Pialat capture avec une force rare les tumultes de l’adolescence avec cette œuvre poignante où il révèle une Sandrine Bonnaire initialement venue postuler en tant que figurante et qui décrochera finalement son premier rôle au cinéma. Pialat commence par évoquer ce que l’adolescence a de plus beau et candide avant d’explorer les sentiments plus tourmentés de cette période charnière. On débute donc par le versant lumineux : Suzanne (Sandrine Bonnaire), adolescente de quinze ans, s’épanouit en vacances sur la Côte d’Azur, partagée entre esquisses de premiers émois artistiques et surtout amoureux. La sincérité, la curiosité et le goût du défi se disputent à cet âge et lui causeront sa première déception. Amoureuse de Luc (Cyr Boitard), un garçon de son âge, elle se refusera malgré tout à lui pour finalement s’offrir au premier venu, un touriste américain qui la possèdera sans passion et l’ignorera le lendemain. La conscience de ce rendez-vous manqué courra ainsi tout au long du film, où la mélancolie se conjugue au délabrement de sa cellule familiale, marquée notamment par le départ de son père (Maurice Pialat).

 

 

Le début du film expose des relations parents/adolescents à la fois épidermiques et tendres. Si Suzanne soigne son mal-être dans des bras éphémères, le retour au foyer semble toujours représenter pour la jeune fille une certaine forme d’équilibre, en témoigne cette merveilleuse scène intimiste entre père et fille qui fera montre d’une complicité touchante, le jeu très sensible de Pialat se mariant à merveille à la spontanéité des émotions de Sandrine Bonnaire (sa réaction lors de la remarque sur sa fossette). Tout va néanmoins lentement se disloquer avec le départ du père, d’autant que dans le script, celui-ci était supposé être décédé (la remarque de Suzanne sur son œil jaune étant censée servir d’avertissement) et donc joué comme tel par les survivants dont le manque devra se manifester par un désespoir hystérique lors de séquences terriblement intenses.
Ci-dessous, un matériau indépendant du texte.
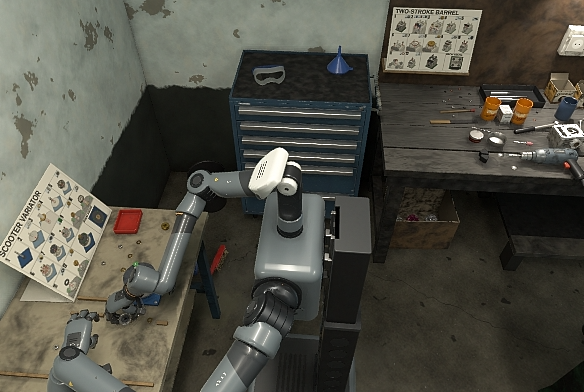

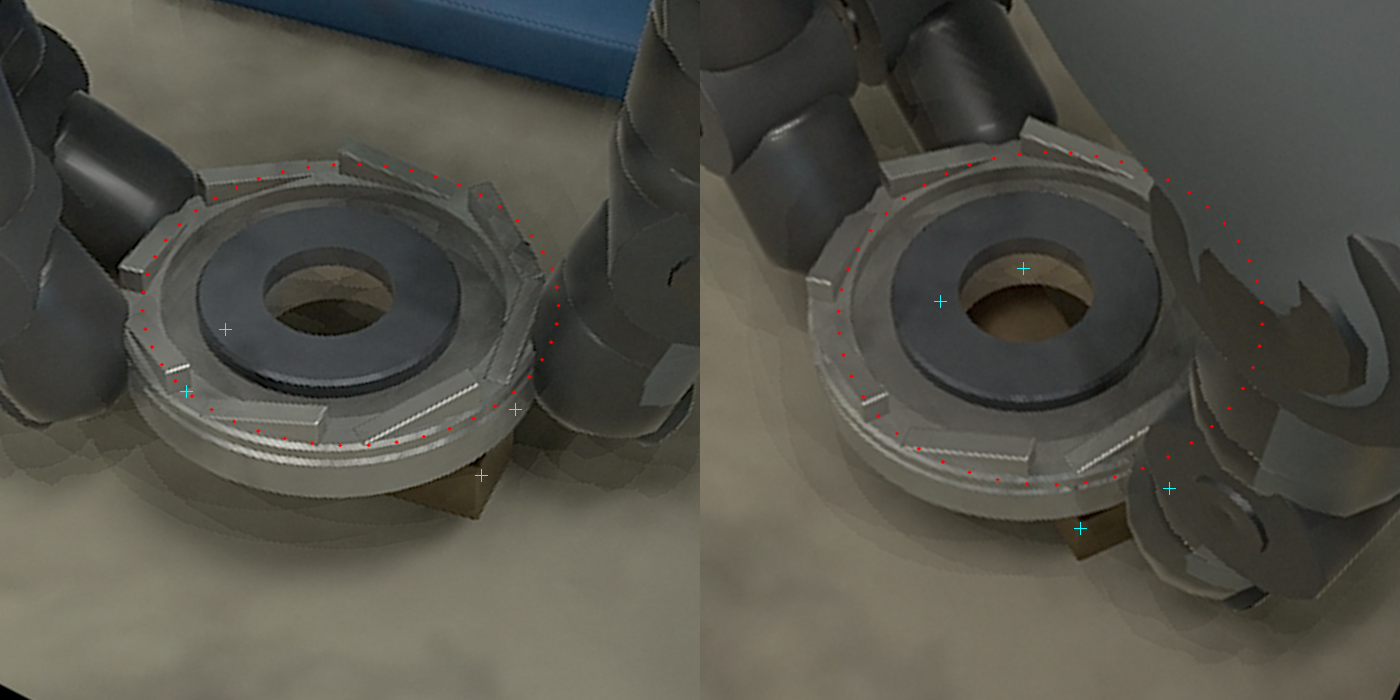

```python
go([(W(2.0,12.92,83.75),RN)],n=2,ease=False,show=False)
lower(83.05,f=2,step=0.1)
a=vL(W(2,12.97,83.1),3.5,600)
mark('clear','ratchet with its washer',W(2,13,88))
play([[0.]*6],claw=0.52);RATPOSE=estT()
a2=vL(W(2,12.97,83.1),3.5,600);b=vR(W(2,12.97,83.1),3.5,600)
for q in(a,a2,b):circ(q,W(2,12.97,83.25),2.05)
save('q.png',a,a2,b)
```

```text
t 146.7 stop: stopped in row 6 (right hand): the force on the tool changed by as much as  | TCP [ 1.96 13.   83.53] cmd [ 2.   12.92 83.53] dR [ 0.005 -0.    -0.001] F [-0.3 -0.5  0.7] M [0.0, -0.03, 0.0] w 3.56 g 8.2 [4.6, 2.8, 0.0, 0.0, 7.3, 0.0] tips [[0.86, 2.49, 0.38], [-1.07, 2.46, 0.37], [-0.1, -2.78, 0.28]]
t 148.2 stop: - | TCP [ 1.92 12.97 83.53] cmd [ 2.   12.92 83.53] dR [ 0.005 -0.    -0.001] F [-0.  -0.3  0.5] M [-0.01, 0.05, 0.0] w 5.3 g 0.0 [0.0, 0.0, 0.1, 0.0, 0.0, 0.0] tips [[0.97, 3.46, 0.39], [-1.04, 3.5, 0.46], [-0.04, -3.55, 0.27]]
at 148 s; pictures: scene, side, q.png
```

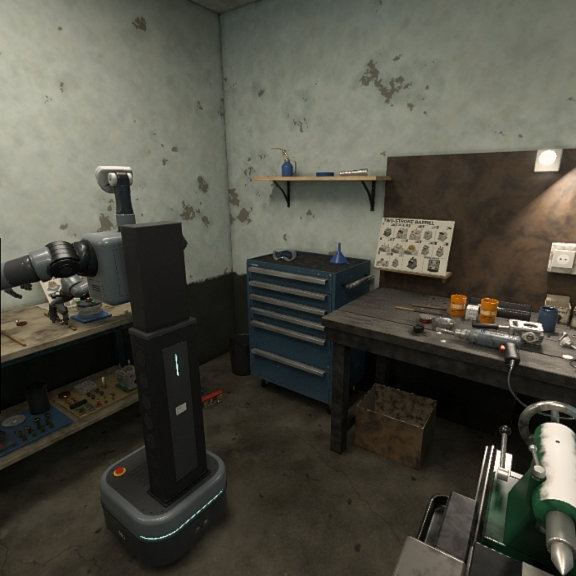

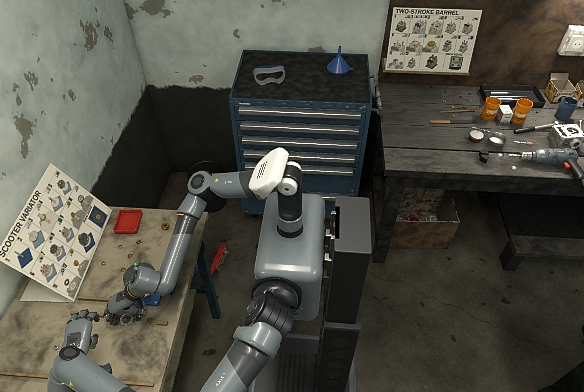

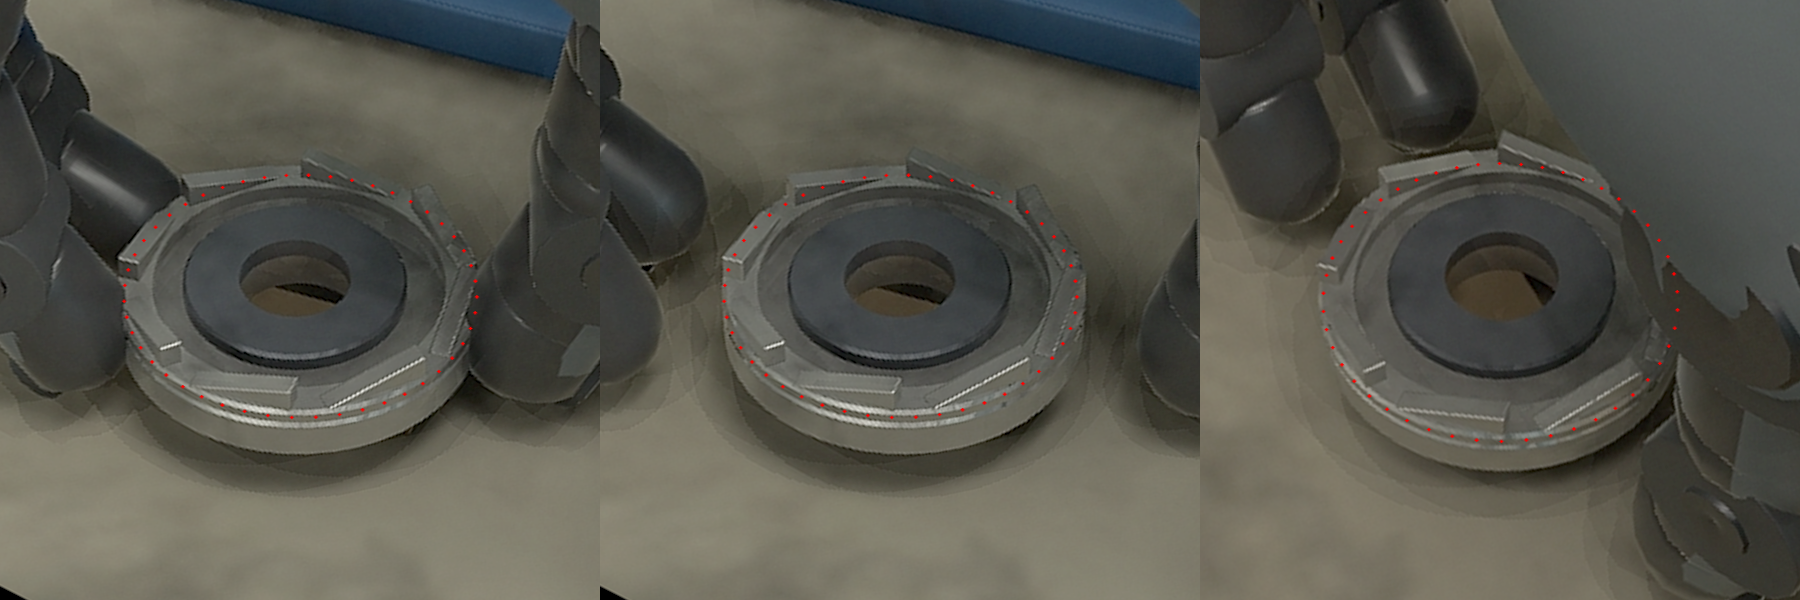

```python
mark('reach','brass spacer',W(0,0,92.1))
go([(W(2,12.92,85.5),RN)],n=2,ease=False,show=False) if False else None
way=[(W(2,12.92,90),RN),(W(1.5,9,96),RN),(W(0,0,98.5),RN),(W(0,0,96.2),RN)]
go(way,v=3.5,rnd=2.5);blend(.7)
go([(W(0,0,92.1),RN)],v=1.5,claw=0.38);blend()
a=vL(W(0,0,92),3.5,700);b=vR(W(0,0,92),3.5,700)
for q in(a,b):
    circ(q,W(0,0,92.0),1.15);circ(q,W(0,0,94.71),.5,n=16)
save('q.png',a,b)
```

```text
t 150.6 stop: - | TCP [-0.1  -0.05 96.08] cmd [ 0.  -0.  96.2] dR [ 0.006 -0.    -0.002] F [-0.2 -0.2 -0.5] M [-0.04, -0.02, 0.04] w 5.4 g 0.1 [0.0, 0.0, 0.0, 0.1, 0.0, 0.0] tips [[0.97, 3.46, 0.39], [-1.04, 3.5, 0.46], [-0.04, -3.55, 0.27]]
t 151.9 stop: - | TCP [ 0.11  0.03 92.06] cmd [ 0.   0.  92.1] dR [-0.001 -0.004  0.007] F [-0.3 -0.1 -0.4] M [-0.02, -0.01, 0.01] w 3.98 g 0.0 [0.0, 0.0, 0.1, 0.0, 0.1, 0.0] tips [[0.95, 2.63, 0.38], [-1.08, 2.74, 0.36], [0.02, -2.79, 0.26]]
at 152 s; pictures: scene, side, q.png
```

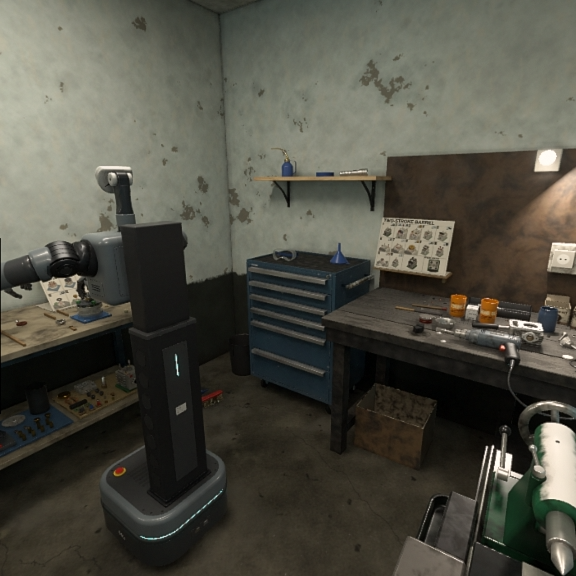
Suzanne semble chercher la protection de ce père disparu à travers ses multiples amants, sa mère (Évelyne Ker) ne sachant pas comment répondre à sa dérive, dépérissant elle-même de sa solitude, son frère (Dominique Besnehard) tentant maladroitement d’endosser ce rôle de chef de famille dans la violence. L’espace scolaire est quasiment absent du quotidien de Suzanne, rythmé de fêtes et d’étreintes d’un soir avec des amants plus âgés. En scrutant le malaise de son héroïne, Pialat illustre égalmement un choc des générations où la libération sexuelle de la jeunesse n’est pas véritablement comprise et mesurée, sinon du point de vue de la morale, par les adultes (la mère apaisée de voir sa fille prématurément mariée, les réactions violentes du frère). Le père incarné par Pialat, méfiant mais compréhensif, s’efface donc vite du récit pour laisser s’installer cette tension. Le film est clairement un anti La Boum (Claude Pinoteau, 1980) de par sa vision crue et brutale de situations souvent voisines. Sandrine Bonnaire démontre d’emblée son grand talent, tour à tour lumineuse (merveilleuse ouverture montrant sa silhouette longiligne et sensuelle à l’avant d’un bateau), masque de tristesse et/ou d’indifférence, trahissant toujours par ces regards une éternelle quête d’affection.

 

C’est dans les moments muets que Pialat saisit le mieux cela, comme lors de cette séquence d’errance urbaine où Suzanne découvre que Luc sort avec une de ses amies. La spontanéité, la recherche de l’inattendu par la constante improvisation provoquée par Pialat, court tout au long du tournage, préparant ainsi les acteurs à l’incroyable scène finale du repas familial : le père ressurgit comme un spectre venu déverser un monceau de reproches sur ce que sa famille est devenue, ces derniers réagissant comme ils le peuvent, taciturnes ou furieux. Le personnage était supposé être mort et la stupeur des acteurs renforce la vérité de la scène face à l’absent, la maladresse, la gêne mais aussi la colère improvisées n’en paraissant que plus vraies. Il en va de même pour l’épilogue où le réalisateur use d’un vrai évènement (les vacances de Sandrine Bonnaire aux États-Unis avec son petit ami) pour nous offrir un final tendre entre Suzanne et son père. Si celui en début de film avait représenté la dernière trace de son enfance, ce dernier échange semble une entrée plus apaisée dans l’âge adulte. Une grande réussite et un des grands succès de Pialat, récompensé du César du meilleur film, du Prix Louis-Delluc et du César du meilleur espoir féminin pour Sandrine Bonnaire.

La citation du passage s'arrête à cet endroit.